Structural details of NKR-P1D : Clrb interaction elucidated by protein cross-linking and mass spectrometry

Pavel Hanč1, Josef Chmelík1, Karel Bezouška1,2 and Petr Novák1,2

 

1Institute of Microbiology, Academy of Sciences of the Czech Republic, Praha 4, Czech Republic
2Department of Biochemistry, Faculty of Science, Charles University Prague, Hlavova 8, Praha 2, Czech Republic

Interaction between murine NKR-P1D and Clrb receptors was originally described as a novel type of „MHC class-I independent missing-self recognition“ and was shown to confer protection from killing by natural killer cells.[1] However, further studies suggested that it is not in fact NKR-P1D but rather NKR-P1B, an allelic form expressed in different strains of mice, which binds Clrb and that NKR-P1D binds with significantly lower affinity if at all.[2]

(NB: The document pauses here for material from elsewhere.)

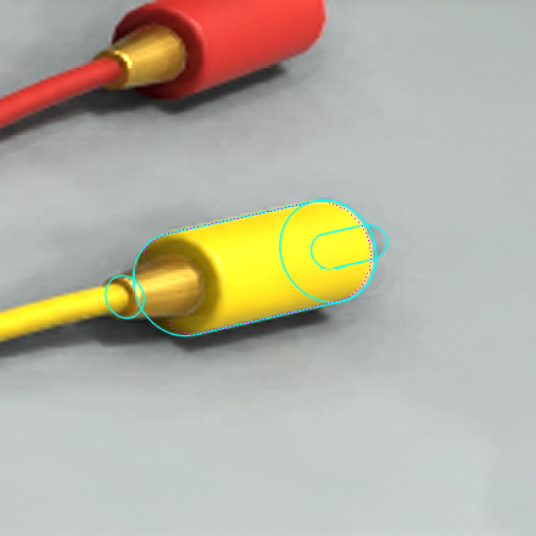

In order to address the issues arising from these conflicting results, we have recombinantly expressed the extracellular domains of both receptors in E. coli cells and refolded the proteins in vitro. The quality of refolding was confirmed both by determining the disulphide bonding pattern using FT-MS and measuring 1H/15N-HSQC spectra using 600MHz NMR spectrometer. Interaction between the proteins in solution was immobilized using protein cross-linking technique. Three cross-linking reagents, EDC, DSG and DSS with spacer arm lengths of 0A, 7.5A and 11.5A respectively were used. The reaction mixture was separated by means of SDS-PAGE and protein bands corresponding to dimers were digested in gel.  Using FT-MS we were able to find peptides from both proteins connected by the cross-linkers.

Using recently resolved structures of extracellular domains of NKR-P1A and Clrg receptors bearing 86% and 76% sequence identity with NKR-P1D and Clrb respectively, we were able to build homology models of both NKR-P1D and Clrb and a model of the interacting pair. Part of the data obtained from cross-linking experiments fitted nicely into the model of homodimers of both proteins interacting in a face-to-face fashion as would be expected; however significant portion of the observed cross-links could not be explained by this model.  In order to allow for these data we suggest that these receptors do not only interact in the face-to-face fashion but also in a chain-like or cluster-like fashion with each homodimer contacting two homodimers of the second protein at the same time.

To our knowledge this would be the first interaction of this kind observed for this type of receptors.

1. Iizuka, K. et. al., Genetically linked C-type lectin-related ligands for the NKRP1 family of natural killer cell receptors. Nat. Immunol., 2003, 4, 801 – 807

2. Carlyle, J. et. al., Missing self-recognition of Ocil Clr-b by inhibitory NKR-P1 natural killer cell receptors. PNAS, 2004, 101, 3527 – 3532

This work was supported by the grant P207/10/1040 of the Grant Agency of Academy of Sciences of the Czech Republic.